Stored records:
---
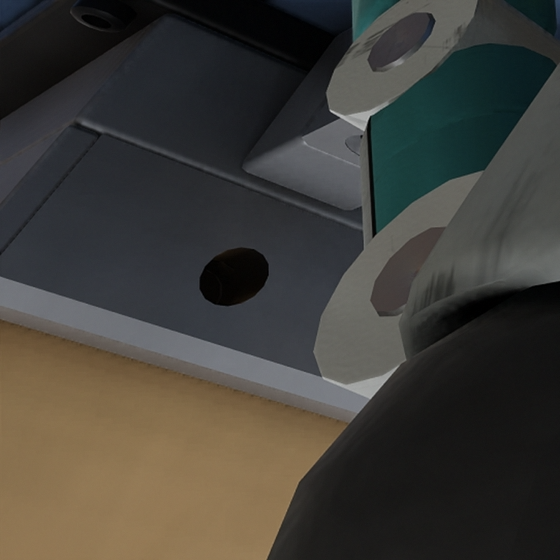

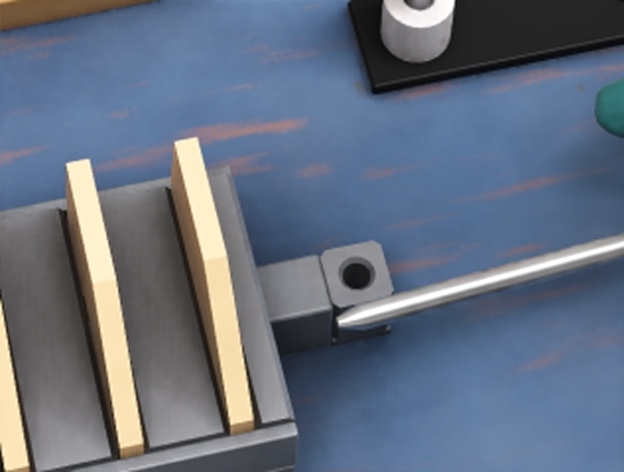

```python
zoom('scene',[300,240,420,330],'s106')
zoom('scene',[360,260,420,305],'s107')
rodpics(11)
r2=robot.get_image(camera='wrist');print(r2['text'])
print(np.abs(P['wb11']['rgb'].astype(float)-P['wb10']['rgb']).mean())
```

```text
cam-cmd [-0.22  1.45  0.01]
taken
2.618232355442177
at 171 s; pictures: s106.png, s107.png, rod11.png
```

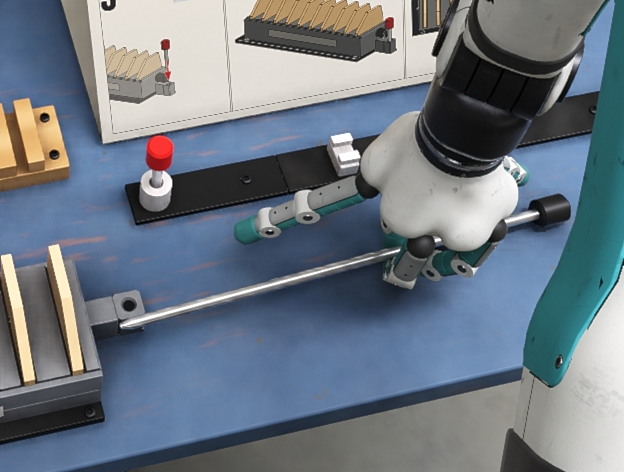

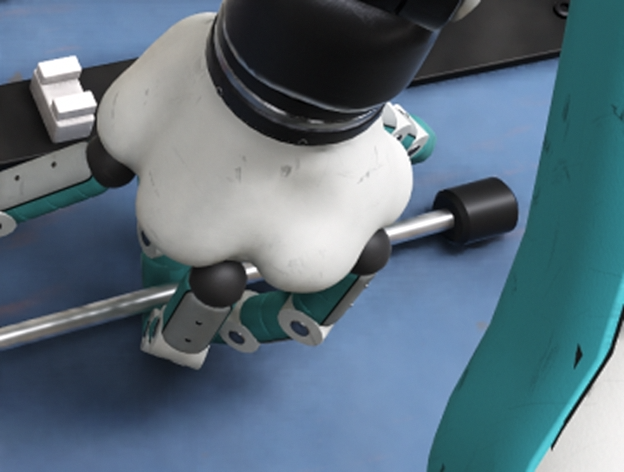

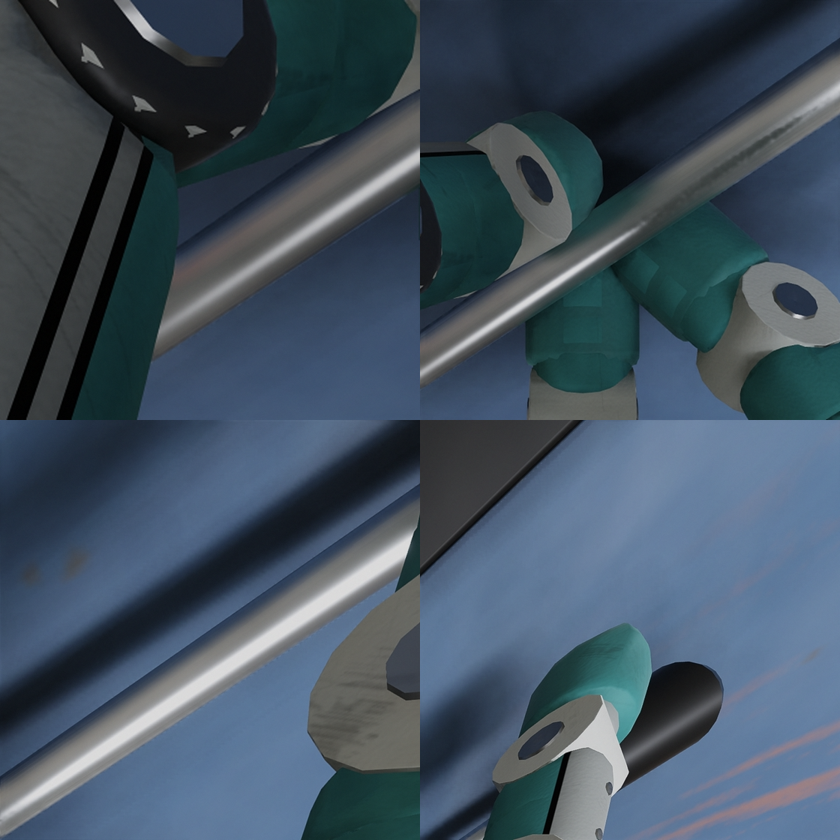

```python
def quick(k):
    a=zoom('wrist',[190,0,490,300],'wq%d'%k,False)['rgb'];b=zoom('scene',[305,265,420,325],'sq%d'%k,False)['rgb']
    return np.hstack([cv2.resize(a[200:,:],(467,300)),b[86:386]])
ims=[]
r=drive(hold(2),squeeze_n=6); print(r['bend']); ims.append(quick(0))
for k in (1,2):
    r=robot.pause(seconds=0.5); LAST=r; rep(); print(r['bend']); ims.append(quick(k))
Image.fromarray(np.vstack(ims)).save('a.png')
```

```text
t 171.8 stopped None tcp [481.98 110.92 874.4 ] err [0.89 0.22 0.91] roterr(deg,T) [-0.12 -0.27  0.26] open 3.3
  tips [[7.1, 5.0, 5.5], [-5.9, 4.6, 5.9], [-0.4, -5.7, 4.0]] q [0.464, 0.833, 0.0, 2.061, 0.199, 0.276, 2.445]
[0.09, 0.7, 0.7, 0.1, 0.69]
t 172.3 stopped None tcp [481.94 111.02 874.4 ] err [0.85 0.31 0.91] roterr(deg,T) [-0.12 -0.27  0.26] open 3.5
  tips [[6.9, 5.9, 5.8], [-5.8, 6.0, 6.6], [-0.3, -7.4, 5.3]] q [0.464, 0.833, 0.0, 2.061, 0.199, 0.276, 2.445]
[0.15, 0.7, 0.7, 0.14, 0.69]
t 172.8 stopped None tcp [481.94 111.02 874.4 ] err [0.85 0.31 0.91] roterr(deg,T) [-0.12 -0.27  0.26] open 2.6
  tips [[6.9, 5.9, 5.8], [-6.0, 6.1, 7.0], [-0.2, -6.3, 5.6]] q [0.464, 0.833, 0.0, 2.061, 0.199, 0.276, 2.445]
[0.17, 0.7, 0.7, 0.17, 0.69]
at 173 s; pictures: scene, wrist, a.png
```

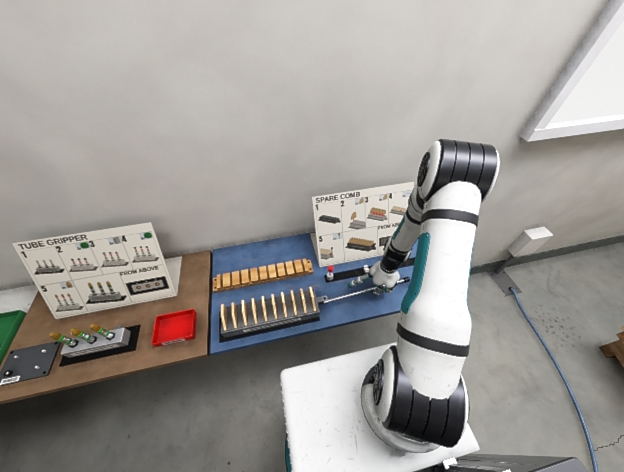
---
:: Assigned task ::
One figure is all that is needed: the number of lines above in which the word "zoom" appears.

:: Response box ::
3